Concordia Agrees to Acquire Covis Assets for $1.2 Bn

The specialty pharmaceutical company, Concordia Healthcare Corporation, has agreed to acquire substantially all of the commercial assets of privately held Covis Pharma S.à.r.l and Covis Injectables, S.à.r.l  for $1.2 billion in cash. Covis is a provider of branded and authorized generic products. Covis Pharma S.à.r.l. and Covis Injectables S.à r.l. are subsidiaries of Covis Pharma Holdings S.à r.l., which is headquartered in Zug, Switzerland.

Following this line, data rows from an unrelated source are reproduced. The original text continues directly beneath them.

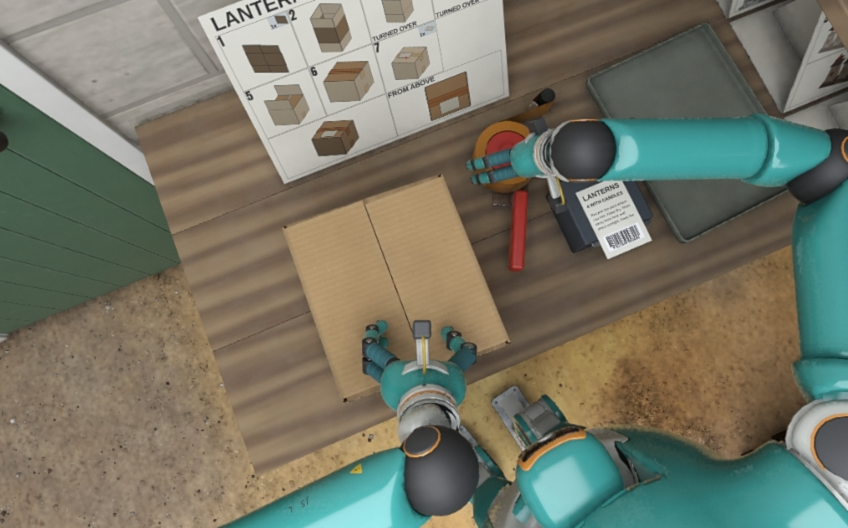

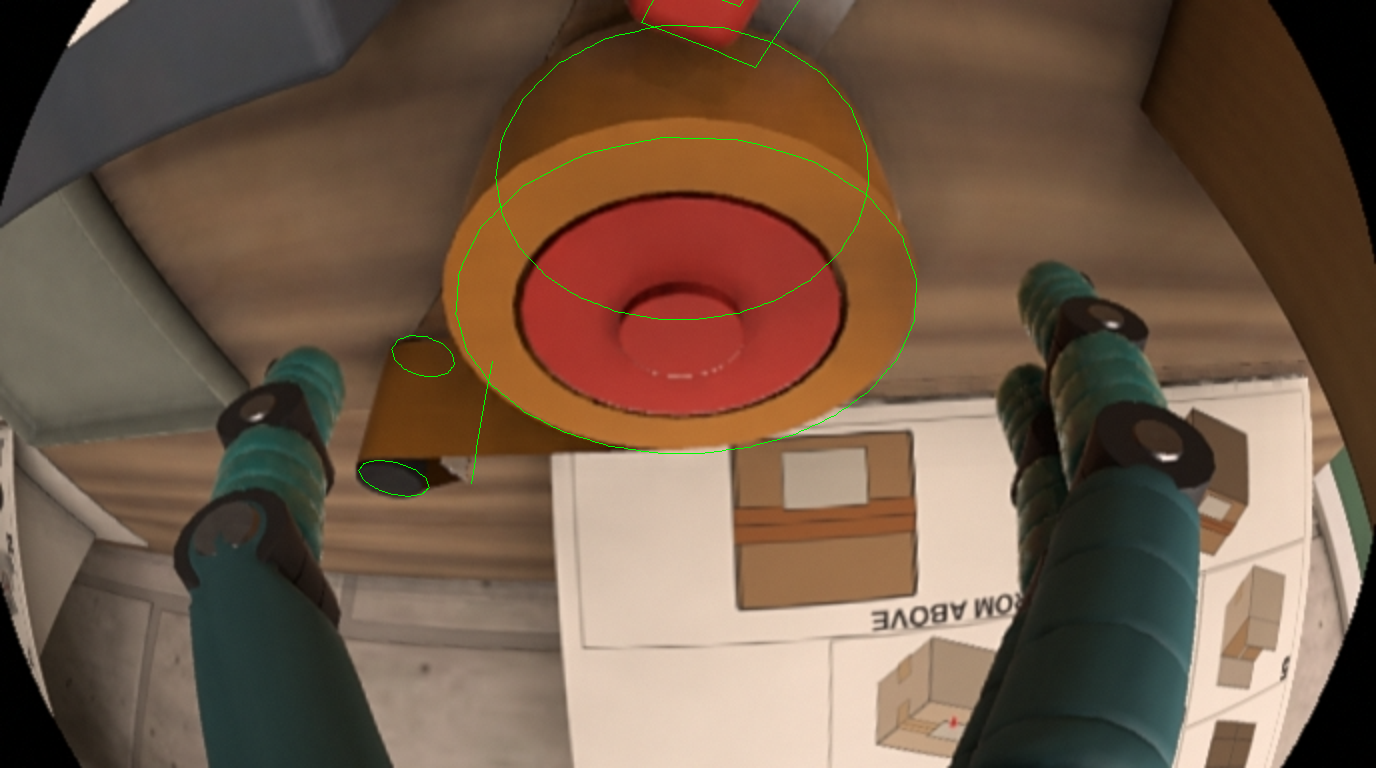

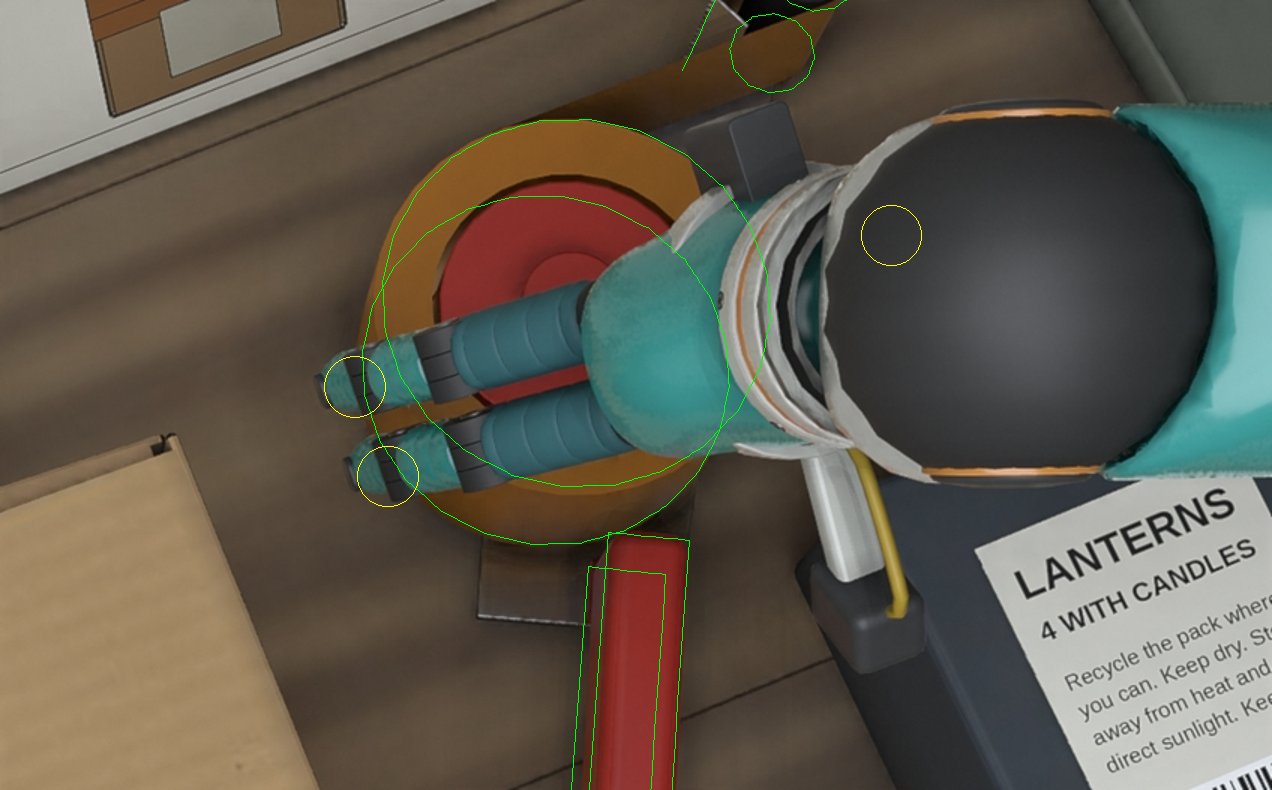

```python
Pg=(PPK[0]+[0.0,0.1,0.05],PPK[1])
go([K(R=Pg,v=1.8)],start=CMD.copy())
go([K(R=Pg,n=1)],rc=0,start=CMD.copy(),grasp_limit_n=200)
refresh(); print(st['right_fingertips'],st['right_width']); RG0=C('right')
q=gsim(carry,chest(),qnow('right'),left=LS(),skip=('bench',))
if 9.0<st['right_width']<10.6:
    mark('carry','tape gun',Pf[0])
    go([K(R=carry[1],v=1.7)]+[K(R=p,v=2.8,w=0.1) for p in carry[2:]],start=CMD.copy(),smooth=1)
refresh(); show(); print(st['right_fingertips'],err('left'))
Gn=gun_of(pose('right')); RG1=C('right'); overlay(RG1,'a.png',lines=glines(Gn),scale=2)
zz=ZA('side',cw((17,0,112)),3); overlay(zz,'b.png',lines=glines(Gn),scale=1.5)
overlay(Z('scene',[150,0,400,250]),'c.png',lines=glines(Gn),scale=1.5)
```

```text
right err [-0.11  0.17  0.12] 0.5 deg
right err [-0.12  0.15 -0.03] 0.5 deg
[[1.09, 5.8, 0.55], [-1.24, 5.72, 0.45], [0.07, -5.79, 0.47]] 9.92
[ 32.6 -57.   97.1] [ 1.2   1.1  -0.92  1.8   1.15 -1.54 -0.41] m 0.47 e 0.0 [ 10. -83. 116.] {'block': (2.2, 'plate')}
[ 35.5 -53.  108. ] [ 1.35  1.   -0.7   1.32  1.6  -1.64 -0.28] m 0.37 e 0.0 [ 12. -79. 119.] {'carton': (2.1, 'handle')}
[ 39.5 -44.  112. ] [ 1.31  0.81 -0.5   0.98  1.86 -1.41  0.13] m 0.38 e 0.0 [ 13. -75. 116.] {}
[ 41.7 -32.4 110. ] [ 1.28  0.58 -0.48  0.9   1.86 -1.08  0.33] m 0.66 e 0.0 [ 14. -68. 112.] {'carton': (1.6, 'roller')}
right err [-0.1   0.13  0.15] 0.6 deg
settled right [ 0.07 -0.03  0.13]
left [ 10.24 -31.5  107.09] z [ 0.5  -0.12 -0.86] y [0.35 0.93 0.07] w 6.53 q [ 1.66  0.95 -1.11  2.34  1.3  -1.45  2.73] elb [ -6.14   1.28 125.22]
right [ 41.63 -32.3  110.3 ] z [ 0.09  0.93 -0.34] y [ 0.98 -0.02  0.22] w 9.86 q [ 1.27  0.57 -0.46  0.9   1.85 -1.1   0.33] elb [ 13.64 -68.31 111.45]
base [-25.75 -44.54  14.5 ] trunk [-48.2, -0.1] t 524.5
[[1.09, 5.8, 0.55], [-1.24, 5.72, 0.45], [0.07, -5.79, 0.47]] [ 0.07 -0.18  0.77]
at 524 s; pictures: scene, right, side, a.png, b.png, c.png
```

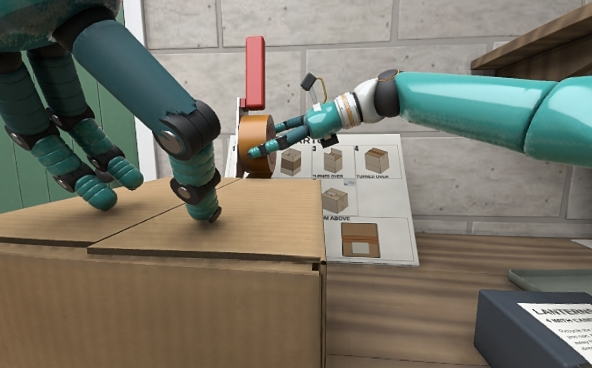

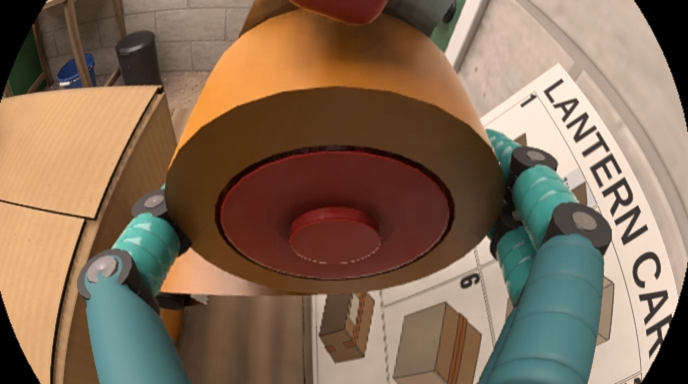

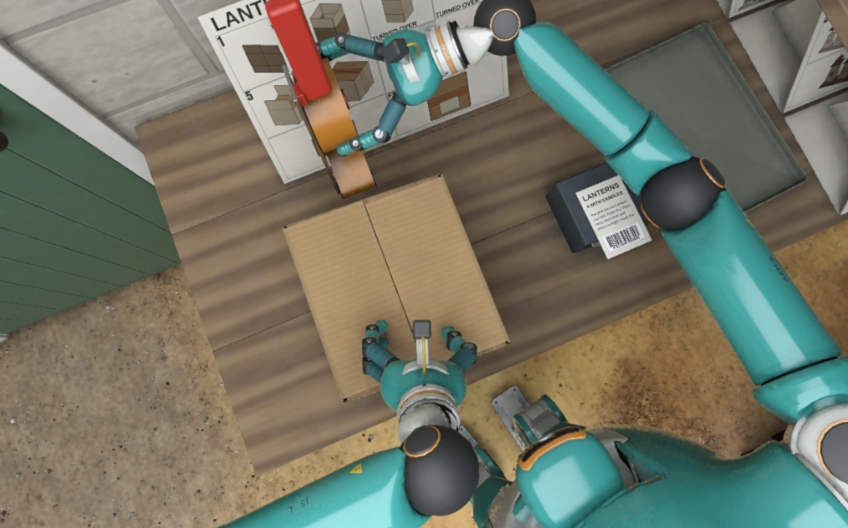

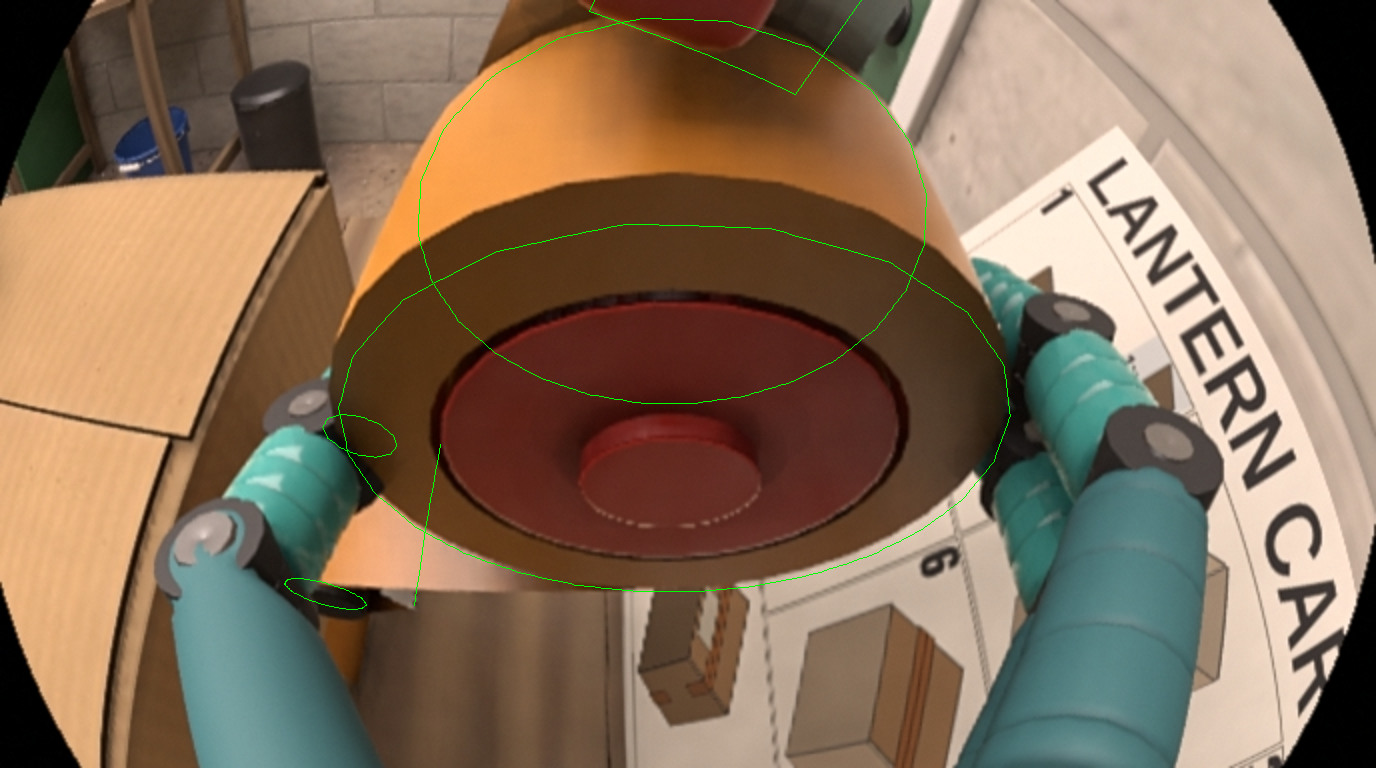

The Covis drug portfolio being acquired consists of 18 branded and authorized generic products and injectables. Key products are Nilandron (nilutamide), for treating metastatic prostate cancer; Dibenzyline (phenoxybenzamine) for treating pheochromocytoma; Lanoxin (digoxin) for treating mild-to-moderate heart failure and atrial fibrillation; and Plaquenil (hydroxychloroquine) for treating lupus and rheumatoid arthritis.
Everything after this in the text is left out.